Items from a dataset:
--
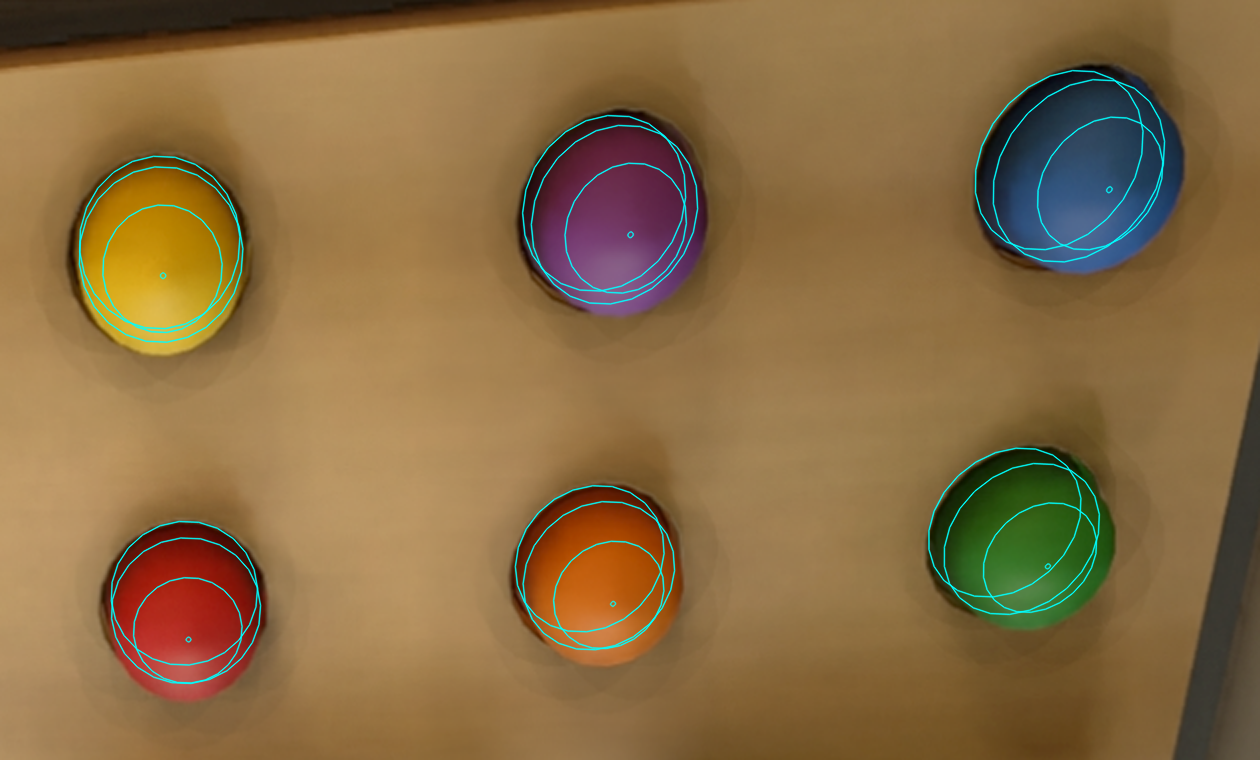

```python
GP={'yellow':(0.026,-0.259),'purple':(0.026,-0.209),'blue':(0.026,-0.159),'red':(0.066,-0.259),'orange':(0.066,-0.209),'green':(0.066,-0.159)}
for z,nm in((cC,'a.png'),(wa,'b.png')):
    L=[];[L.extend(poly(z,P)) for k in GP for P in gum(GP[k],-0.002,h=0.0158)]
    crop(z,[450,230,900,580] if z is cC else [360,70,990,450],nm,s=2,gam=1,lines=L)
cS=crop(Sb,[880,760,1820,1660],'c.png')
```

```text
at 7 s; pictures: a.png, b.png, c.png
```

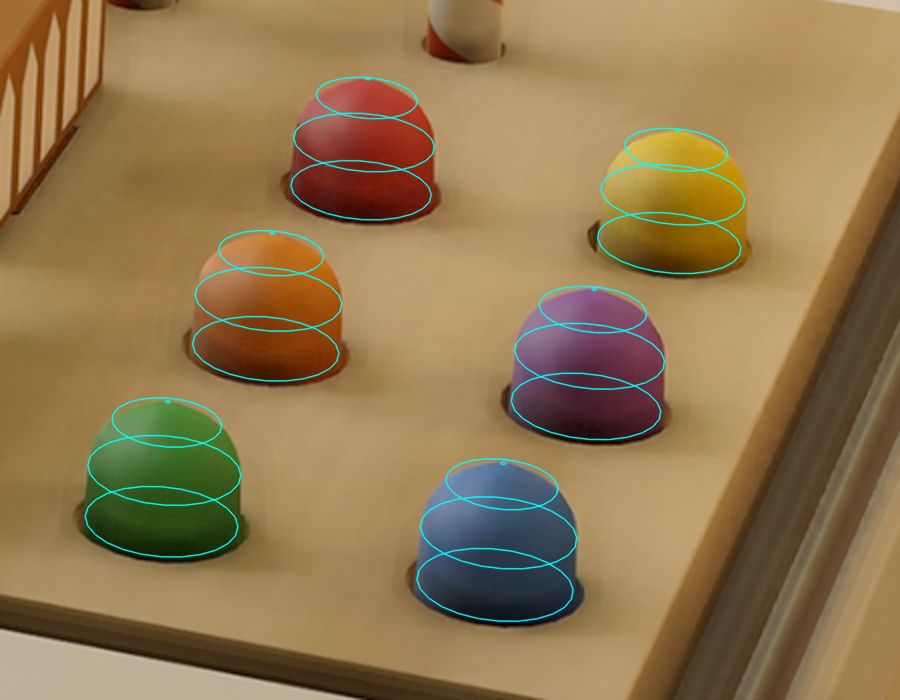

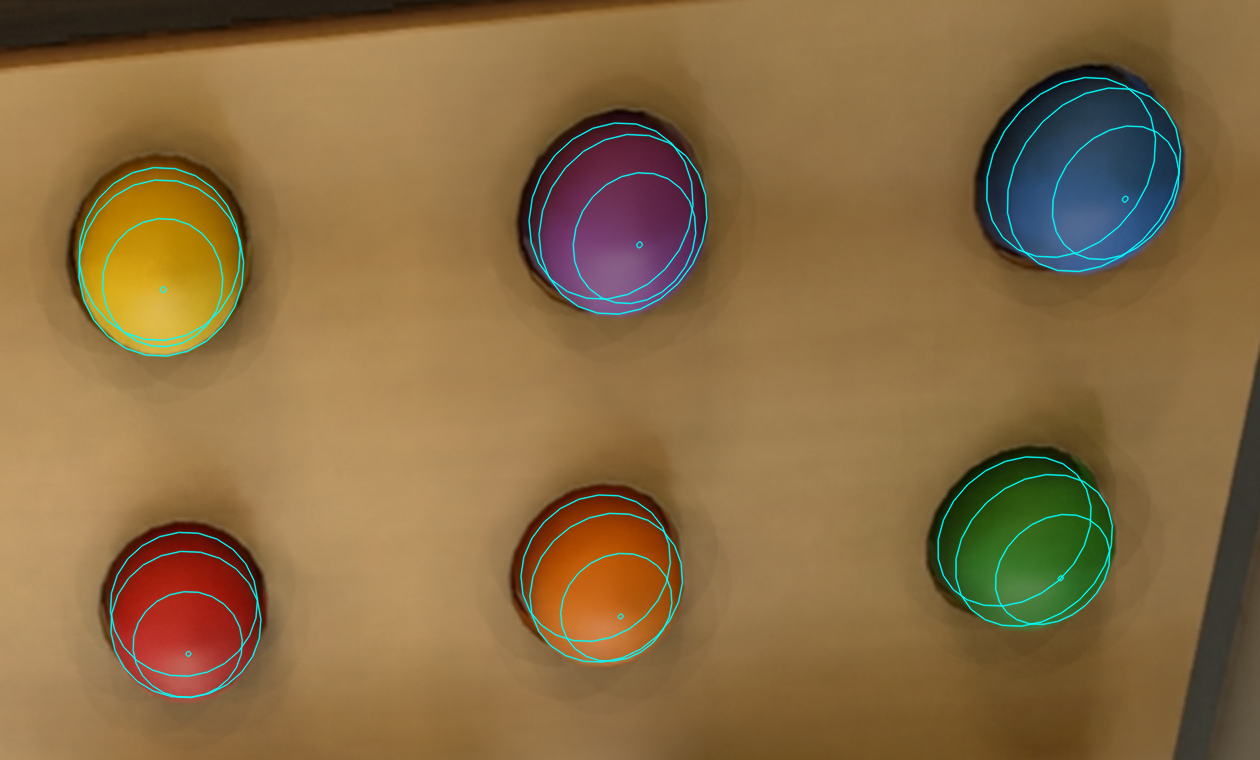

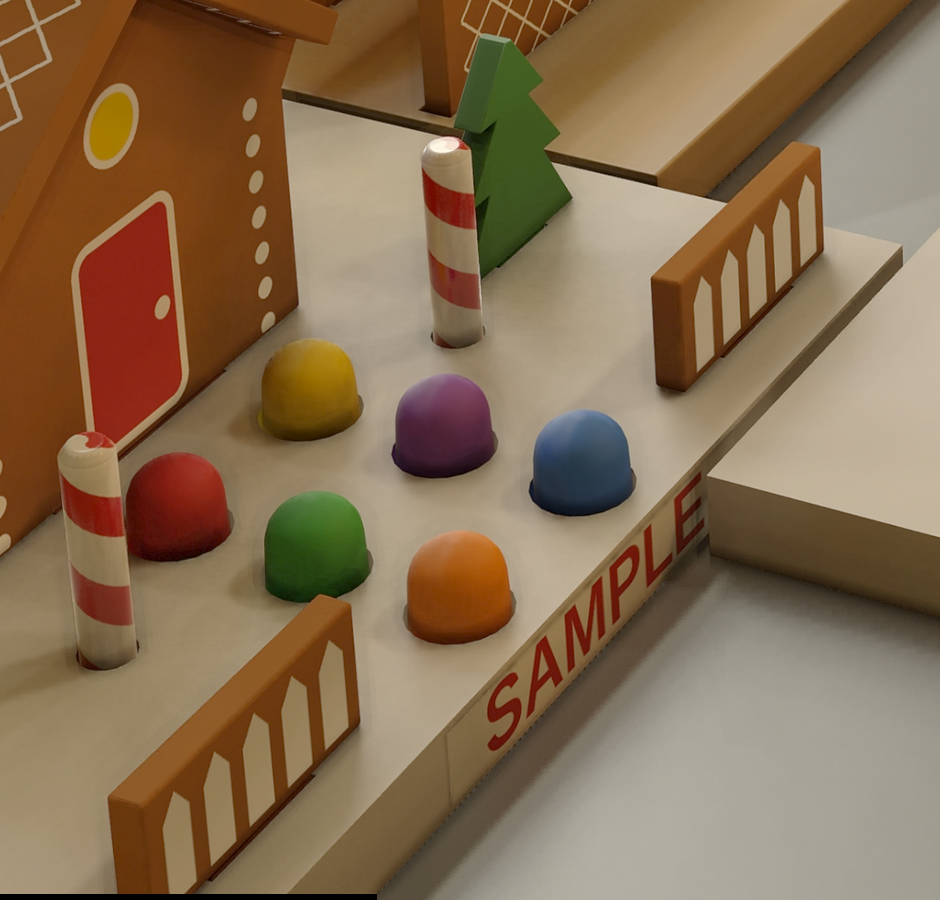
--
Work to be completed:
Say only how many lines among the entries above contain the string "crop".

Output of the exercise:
2